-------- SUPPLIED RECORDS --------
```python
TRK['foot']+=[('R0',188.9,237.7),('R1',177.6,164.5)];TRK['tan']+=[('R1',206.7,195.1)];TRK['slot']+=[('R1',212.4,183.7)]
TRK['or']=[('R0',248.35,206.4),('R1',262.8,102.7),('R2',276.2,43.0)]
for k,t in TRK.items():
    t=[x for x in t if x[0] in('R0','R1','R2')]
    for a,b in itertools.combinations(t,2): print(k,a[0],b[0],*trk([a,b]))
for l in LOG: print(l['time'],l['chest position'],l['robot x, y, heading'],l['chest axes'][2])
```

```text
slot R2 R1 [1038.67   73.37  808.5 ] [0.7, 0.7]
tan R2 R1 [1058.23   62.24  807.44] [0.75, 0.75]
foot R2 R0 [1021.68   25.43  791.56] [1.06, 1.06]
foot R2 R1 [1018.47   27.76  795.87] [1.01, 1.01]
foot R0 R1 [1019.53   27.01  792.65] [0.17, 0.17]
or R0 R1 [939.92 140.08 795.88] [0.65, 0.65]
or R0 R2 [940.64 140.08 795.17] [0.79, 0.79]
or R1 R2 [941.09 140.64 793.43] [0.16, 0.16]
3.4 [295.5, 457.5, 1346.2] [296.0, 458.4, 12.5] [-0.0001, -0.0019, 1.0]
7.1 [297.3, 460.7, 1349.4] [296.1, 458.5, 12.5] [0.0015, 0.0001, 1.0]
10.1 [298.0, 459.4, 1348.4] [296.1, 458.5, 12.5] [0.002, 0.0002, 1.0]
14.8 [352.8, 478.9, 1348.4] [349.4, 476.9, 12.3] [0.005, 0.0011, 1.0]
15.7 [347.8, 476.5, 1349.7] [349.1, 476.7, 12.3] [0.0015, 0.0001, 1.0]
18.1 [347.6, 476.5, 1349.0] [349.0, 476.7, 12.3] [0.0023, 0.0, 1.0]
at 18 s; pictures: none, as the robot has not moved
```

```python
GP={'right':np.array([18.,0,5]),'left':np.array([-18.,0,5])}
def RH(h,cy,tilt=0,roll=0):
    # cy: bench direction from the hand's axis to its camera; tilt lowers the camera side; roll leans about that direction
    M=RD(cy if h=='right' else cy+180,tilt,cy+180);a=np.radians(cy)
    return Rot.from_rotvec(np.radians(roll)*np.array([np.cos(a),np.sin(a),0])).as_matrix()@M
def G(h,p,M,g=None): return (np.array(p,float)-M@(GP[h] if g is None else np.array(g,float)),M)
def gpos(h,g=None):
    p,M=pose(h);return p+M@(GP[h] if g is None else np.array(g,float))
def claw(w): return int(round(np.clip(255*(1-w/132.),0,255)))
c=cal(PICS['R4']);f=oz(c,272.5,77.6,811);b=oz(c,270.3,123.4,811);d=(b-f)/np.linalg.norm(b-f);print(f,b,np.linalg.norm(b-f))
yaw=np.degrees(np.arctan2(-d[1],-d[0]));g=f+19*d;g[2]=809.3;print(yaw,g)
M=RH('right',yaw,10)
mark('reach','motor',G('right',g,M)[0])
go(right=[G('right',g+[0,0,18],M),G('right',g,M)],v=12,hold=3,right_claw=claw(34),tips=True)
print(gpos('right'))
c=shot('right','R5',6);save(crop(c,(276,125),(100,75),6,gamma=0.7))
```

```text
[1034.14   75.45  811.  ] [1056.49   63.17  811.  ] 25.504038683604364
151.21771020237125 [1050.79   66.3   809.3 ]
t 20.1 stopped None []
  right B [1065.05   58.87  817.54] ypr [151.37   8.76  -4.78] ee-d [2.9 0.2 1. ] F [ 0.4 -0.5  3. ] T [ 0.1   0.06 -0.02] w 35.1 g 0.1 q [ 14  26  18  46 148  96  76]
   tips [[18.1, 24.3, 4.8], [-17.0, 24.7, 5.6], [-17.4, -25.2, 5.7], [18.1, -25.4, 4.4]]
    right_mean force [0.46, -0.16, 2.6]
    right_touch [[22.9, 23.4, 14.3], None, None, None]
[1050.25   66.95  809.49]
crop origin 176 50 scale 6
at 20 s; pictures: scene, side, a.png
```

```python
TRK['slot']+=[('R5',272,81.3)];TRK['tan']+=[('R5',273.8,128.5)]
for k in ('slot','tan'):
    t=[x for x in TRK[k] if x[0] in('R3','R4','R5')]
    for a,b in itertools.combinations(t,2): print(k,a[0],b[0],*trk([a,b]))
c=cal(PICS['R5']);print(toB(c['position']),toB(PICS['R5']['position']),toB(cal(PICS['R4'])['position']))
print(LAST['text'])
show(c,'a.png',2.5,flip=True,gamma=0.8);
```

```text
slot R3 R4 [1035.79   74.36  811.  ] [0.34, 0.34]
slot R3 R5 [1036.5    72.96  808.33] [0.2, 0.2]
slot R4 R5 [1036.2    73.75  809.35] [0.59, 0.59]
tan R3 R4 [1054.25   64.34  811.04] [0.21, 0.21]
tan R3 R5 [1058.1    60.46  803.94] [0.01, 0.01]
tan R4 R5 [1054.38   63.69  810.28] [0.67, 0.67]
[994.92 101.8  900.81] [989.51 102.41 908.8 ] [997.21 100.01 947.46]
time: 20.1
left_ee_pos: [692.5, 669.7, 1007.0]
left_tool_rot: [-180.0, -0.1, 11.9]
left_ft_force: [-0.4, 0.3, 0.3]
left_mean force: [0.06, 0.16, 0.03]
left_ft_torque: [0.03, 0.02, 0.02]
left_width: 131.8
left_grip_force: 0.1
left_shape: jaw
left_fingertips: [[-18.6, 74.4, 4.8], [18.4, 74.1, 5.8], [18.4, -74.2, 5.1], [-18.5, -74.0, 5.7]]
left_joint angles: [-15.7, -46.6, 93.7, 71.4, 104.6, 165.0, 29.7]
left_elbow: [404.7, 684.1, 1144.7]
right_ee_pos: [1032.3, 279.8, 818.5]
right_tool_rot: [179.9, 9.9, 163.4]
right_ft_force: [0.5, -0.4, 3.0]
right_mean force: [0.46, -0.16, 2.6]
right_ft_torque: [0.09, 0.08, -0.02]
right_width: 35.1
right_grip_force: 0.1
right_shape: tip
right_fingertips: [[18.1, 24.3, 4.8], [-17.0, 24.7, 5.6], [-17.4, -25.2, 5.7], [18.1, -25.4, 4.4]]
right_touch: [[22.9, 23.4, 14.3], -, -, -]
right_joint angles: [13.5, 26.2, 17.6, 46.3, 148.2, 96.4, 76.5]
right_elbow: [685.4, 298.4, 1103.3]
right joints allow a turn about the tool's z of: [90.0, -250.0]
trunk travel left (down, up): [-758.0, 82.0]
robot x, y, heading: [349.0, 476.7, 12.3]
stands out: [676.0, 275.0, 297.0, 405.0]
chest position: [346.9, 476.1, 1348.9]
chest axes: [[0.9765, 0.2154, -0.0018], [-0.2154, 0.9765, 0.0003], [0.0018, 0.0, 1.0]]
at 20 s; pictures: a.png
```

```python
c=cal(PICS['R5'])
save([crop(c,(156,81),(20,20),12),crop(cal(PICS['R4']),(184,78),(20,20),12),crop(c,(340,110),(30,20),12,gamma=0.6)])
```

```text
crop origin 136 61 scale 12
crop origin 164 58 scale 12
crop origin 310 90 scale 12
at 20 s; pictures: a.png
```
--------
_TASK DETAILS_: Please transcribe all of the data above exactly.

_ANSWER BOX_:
```python
TRK['foot']+=[('R0',188.9,237.7),('R1',177.6,164.5)];TRK['tan']+=[('R1',206.7,195.1)];TRK['slot']+=[('R1',212.4,183.7)]
TRK['or']=[('R0',248.35,206.4),('R1',262.8,102.7),('R2',276.2,43.0)]
for k,t in TRK.items():
    t=[x for x in t if x[0] in('R0','R1','R2')]
    for a,b in itertools.combinations(t,2): print(k,a[0],b[0],*trk([a,b]))
for l in LOG: print(l['time'],l['chest position'],l['robot x, y, heading'],l['chest axes'][2])
```

```text
slot R2 R1 [1038.67   73.37  808.5 ] [0.7, 0.7]
tan R2 R1 [1058.23   62.24  807.44] [0.75, 0.75]
foot R2 R0 [1021.68   25.43  791.56] [1.06, 1.06]
foot R2 R1 [1018.47   27.76  795.87] [1.01, 1.01]
foot R0 R1 [1019.53   27.01  792.65] [0.17, 0.17]
or R0 R1 [939.92 140.08 795.88] [0.65, 0.65]
or R0 R2 [940.64 140.08 795.17] [0.79, 0.79]
or R1 R2 [941.09 140.64 793.43] [0.16, 0.16]
3.4 [295.5, 457.5, 1346.2] [296.0, 458.4, 12.5] [-0.0001, -0.0019, 1.0]
7.1 [297.3, 460.7, 1349.4] [296.1, 458.5, 12.5] [0.0015, 0.0001, 1.0]
10.1 [298.0, 459.4, 1348.4] [296.1, 458.5, 12.5] [0.002, 0.0002, 1.0]
14.8 [352.8, 478.9, 1348.4] [349.4, 476.9, 12.3] [0.005, 0.0011, 1.0]
15.7 [347.8, 476.5, 1349.7] [349.1, 476.7, 12.3] [0.0015, 0.0001, 1.0]
18.1 [347.6, 476.5, 1349.0] [349.0, 476.7, 12.3] [0.0023, 0.0, 1.0]
at 18 s; pictures: none, as the robot has not moved
```

```python
GP={'right':np.array([18.,0,5]),'left':np.array([-18.,0,5])}
def RH(h,cy,tilt=0,roll=0):
    # cy: bench direction from the hand's axis to its camera; tilt lowers the camera side; roll leans about that direction
    M=RD(cy if h=='right' else cy+180,tilt,cy+180);a=np.radians(cy)
    return Rot.from_rotvec(np.radians(roll)*np.array([np.cos(a),np.sin(a),0])).as_matrix()@M
def G(h,p,M,g=None): return (np.array(p,float)-M@(GP[h] if g is None else np.array(g,float)),M)
def gpos(h,g=None):
    p,M=pose(h);return p+M@(GP[h] if g is None else np.array(g,float))
def claw(w): return int(round(np.clip(255*(1-w/132.),0,255)))
c=cal(PICS['R4']);f=oz(c,272.5,77.6,811);b=oz(c,270.3,123.4,811);d=(b-f)/np.linalg.norm(b-f);print(f,b,np.linalg.norm(b-f))
yaw=np.degrees(np.arctan2(-d[1],-d[0]));g=f+19*d;g[2]=809.3;print(yaw,g)
M=RH('right',yaw,10)
mark('reach','motor',G('right',g,M)[0])
go(right=[G('right',g+[0,0,18],M),G('right',g,M)],v=12,hold=3,right_claw=claw(34),tips=True)
print(gpos('right'))
c=shot('right','R5',6);save(crop(c,(276,125),(100,75),6,gamma=0.7))
```

```text
[1034.14   75.45  811.  ] [1056.49   63.17  811.  ] 25.504038683604364
151.21771020237125 [1050.79   66.3   809.3 ]
t 20.1 stopped None []
  right B [1065.05   58.87  817.54] ypr [151.37   8.76  -4.78] ee-d [2.9 0.2 1. ] F [ 0.4 -0.5  3. ] T [ 0.1   0.06 -0.02] w 35.1 g 0.1 q [ 14  26  18  46 148  96  76]
   tips [[18.1, 24.3, 4.8], [-17.0, 24.7, 5.6], [-17.4, -25.2, 5.7], [18.1, -25.4, 4.4]]
    right_mean force [0.46, -0.16, 2.6]
    right_touch [[22.9, 23.4, 14.3], None, None, None]
[1050.25   66.95  809.49]
crop origin 176 50 scale 6
at 20 s; pictures: scene, side, a.png
```

```python
TRK['slot']+=[('R5',272,81.3)];TRK['tan']+=[('R5',273.8,128.5)]
for k in ('slot','tan'):
    t=[x for x in TRK[k] if x[0] in('R3','R4','R5')]
    for a,b in itertools.combinations(t,2): print(k,a[0],b[0],*trk([a,b]))
c=cal(PICS['R5']);print(toB(c['position']),toB(PICS['R5']['position']),toB(cal(PICS['R4'])['position']))
print(LAST['text'])
show(c,'a.png',2.5,flip=True,gamma=0.8);
```

```text
slot R3 R4 [1035.79   74.36  811.  ] [0.34, 0.34]
slot R3 R5 [1036.5    72.96  808.33] [0.2, 0.2]
slot R4 R5 [1036.2    73.75  809.35] [0.59, 0.59]
tan R3 R4 [1054.25   64.34  811.04] [0.21, 0.21]
tan R3 R5 [1058.1    60.46  803.94] [0.01, 0.01]
tan R4 R5 [1054.38   63.69  810.28] [0.67, 0.67]
[994.92 101.8  900.81] [989.51 102.41 908.8 ] [997.21 100.01 947.46]
time: 20.1
left_ee_pos: [692.5, 669.7, 1007.0]
left_tool_rot: [-180.0, -0.1, 11.9]
left_ft_force: [-0.4, 0.3, 0.3]
left_mean force: [0.06, 0.16, 0.03]
left_ft_torque: [0.03, 0.02, 0.02]
left_width: 131.8
left_grip_force: 0.1
left_shape: jaw
left_fingertips: [[-18.6, 74.4, 4.8], [18.4, 74.1, 5.8], [18.4, -74.2, 5.1], [-18.5, -74.0, 5.7]]
left_joint angles: [-15.7, -46.6, 93.7, 71.4, 104.6, 165.0, 29.7]
left_elbow: [404.7, 684.1, 1144.7]
right_ee_pos: [1032.3, 279.8, 818.5]
right_tool_rot: [179.9, 9.9, 163.4]
right_ft_force: [0.5, -0.4, 3.0]
right_mean force: [0.46, -0.16, 2.6]
right_ft_torque: [0.09, 0.08, -0.02]
right_width: 35.1
right_grip_force: 0.1
right_shape: tip
right_fingertips: [[18.1, 24.3, 4.8], [-17.0, 24.7, 5.6], [-17.4, -25.2, 5.7], [18.1, -25.4, 4.4]]
right_touch: [[22.9, 23.4, 14.3], -, -, -]
right_joint angles: [13.5, 26.2, 17.6, 46.3, 148.2, 96.4, 76.5]
right_elbow: [685.4, 298.4, 1103.3]
right joints allow a turn about the tool's z of: [90.0, -250.0]
trunk travel left (down, up): [-758.0, 82.0]
robot x, y, heading: [349.0, 476.7, 12.3]
stands out: [676.0, 275.0, 297.0, 405.0]
chest position: [346.9, 476.1, 1348.9]
chest axes: [[0.9765, 0.2154, -0.0018], [-0.2154, 0.9765, 0.0003], [0.0018, 0.0, 1.0]]
at 20 s; pictures: a.png
```

```python
c=cal(PICS['R5'])
save([crop(c,(156,81),(20,20),12),crop(cal(PICS['R4']),(184,78),(20,20),12),crop(c,(340,110),(30,20),12,gamma=0.6)])
```

```text
crop origin 136 61 scale 12
crop origin 164 58 scale 12
crop origin 310 90 scale 12
at 20 s; pictures: a.png
```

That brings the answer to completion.